This introduction is useful in that it discusses some of the issues that have challenged the development of virtual environments (VEs) and how some of these have already been resolved.
Kelly et al. investigate several perception and usability improvements for VEs using a popular head mount display (HMD), the HTC Vive Virtual Reality Kit. In this study, an older HMD was also used for display comparison with Vive. Two VEs were also developed for testing. First, a high-quality replica of a real classroom and also an empty grass field were developed. The real-world classroom was also included for comparison testing with the replicated VE model.

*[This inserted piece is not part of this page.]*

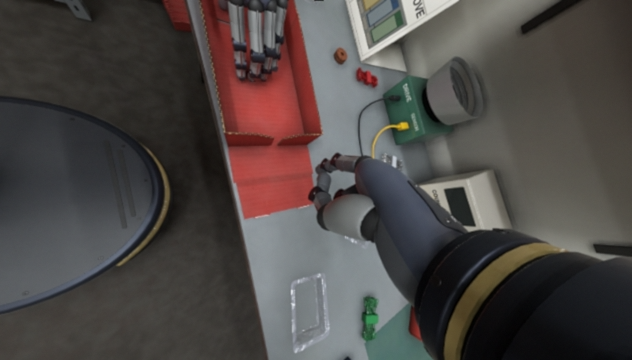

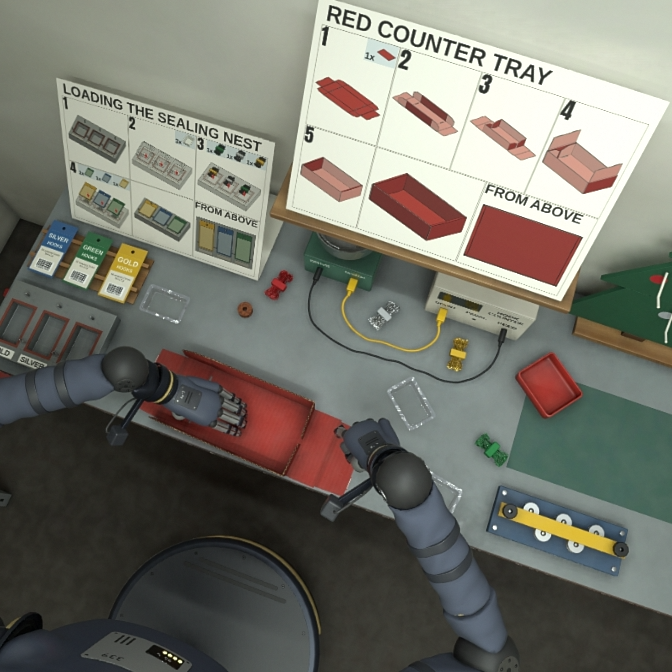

The authors are working with the underperception of egocentric distance, such as blind walking, and this has been a major and persistent concern in the development of VEs. Egocentric distance is the distance (or perceived space) from observer to object within virtual reality. Other core judgments measured were verbal distance judgments and size judgments.
Other sections within the paper describe the procedure, analysis, and results. The discussion section presents key findings, reports the study, and provides a clear summary of the testing process. The results indicate that there were incremental improvements demonstrated by the HTV Vive headset, but not the older models. The authors explain that these improvements are expected to be a feature included with future headset technologies and are likely to render the problem of distance underperception, for example, as less important anyway. This is because improved technology in virtual reality (VR) and HDM displays are expected to facilitate and develop more accurate methods to work with judgments within perceived space.